Cresce ancora l’età media del parto
Accanto alla riduzione della fecondità, fa notare l’Istat, nel 2024 continua a crescere l’età media al parto, che si attesta a 32,6 anni (+0,1 in decimi di anno sul 2023). «Il fenomeno della posticipazione delle nascite è di significativo impatto sulla riduzione generale della fecondità, poiché più si ritardano le scelte di maternità più si riduce l’arco temporale a disposizione delle potenziali madri per la realizzazione dei progetti familiari. L’aumento dell’età media al parto si registra in tutto il territorio nazionale, con il Nord e il Centro che continuano a registrare il valore più elevato: rispettivamente 32,7 e 33,0 anni, contro 32,3 anni del Mezzogiorno».
In Trentino-Alto Adige la fecondità più elevata, in Sardegna la più bassa
Il primato della fecondità più elevata continua a essere detenuto dal Trentino-Alto Adige, con un numero medio di figli per donna pari a 1,39 nel 2024, comunque in diminuzione rispetto al 2023 (1,43). Come lo scorso anno seguono Sicilia e Campania. Per la prima, il numero medio di figli per donna scende a 1,27 (contro 1,32 del 2023), mentre in Campania la fecondità passa da 1,29 a 1,26. In queste regioni le madri sono mediamente più giovani: l’età media al parto è pari a 31,7 anni in Sicilia e a 32,3 in Trentino-Alto Adige e Campania. La Sardegna invece si conferma la regione con la fecondità più bassa: nel 2024, il numero medio di figli per donna è pari a 0,91, stabile rispetto al 2023.
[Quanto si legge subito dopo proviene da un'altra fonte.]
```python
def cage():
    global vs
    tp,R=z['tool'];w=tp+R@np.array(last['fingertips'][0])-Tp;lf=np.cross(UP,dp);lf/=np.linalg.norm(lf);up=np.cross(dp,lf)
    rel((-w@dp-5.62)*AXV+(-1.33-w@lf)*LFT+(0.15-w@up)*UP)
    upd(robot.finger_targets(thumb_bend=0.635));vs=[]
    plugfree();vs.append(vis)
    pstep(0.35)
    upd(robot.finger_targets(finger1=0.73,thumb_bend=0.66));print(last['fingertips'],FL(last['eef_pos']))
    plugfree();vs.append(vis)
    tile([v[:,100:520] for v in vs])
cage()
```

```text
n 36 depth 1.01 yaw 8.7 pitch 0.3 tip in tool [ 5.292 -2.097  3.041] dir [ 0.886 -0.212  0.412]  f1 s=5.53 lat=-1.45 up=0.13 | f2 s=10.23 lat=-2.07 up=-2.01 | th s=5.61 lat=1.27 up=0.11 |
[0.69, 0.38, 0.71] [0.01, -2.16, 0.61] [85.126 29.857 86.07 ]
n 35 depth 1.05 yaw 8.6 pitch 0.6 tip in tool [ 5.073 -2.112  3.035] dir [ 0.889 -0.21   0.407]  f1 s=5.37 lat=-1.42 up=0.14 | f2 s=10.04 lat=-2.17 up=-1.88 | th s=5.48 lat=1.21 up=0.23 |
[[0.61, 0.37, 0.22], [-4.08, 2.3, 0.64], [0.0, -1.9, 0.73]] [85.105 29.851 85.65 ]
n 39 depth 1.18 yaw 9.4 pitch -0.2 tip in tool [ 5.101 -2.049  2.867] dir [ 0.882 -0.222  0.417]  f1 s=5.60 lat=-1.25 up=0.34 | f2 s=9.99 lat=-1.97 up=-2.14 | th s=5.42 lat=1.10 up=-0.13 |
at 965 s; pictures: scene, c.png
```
Tra le province, quella in cui si registra il più alto numero medio di figli per donna è la Provincia Autonoma di Bolzano/Bozen (1,51 contro 1,57 del 2023). Seguono le province calabresi di Crotone (1,36) e Reggio Calabria (1,34) e quelle siciliane di Ragusa, Agrigento (entrambe 1,34) e Catania (1,33). Le province sarde sono quelle in cui si osserva la fecondità più bassa, per tutte inferiore all’unità, da Cagliari, che registra un valore pari a 0,84 fino a Nuoro, con un tasso dello 0,98.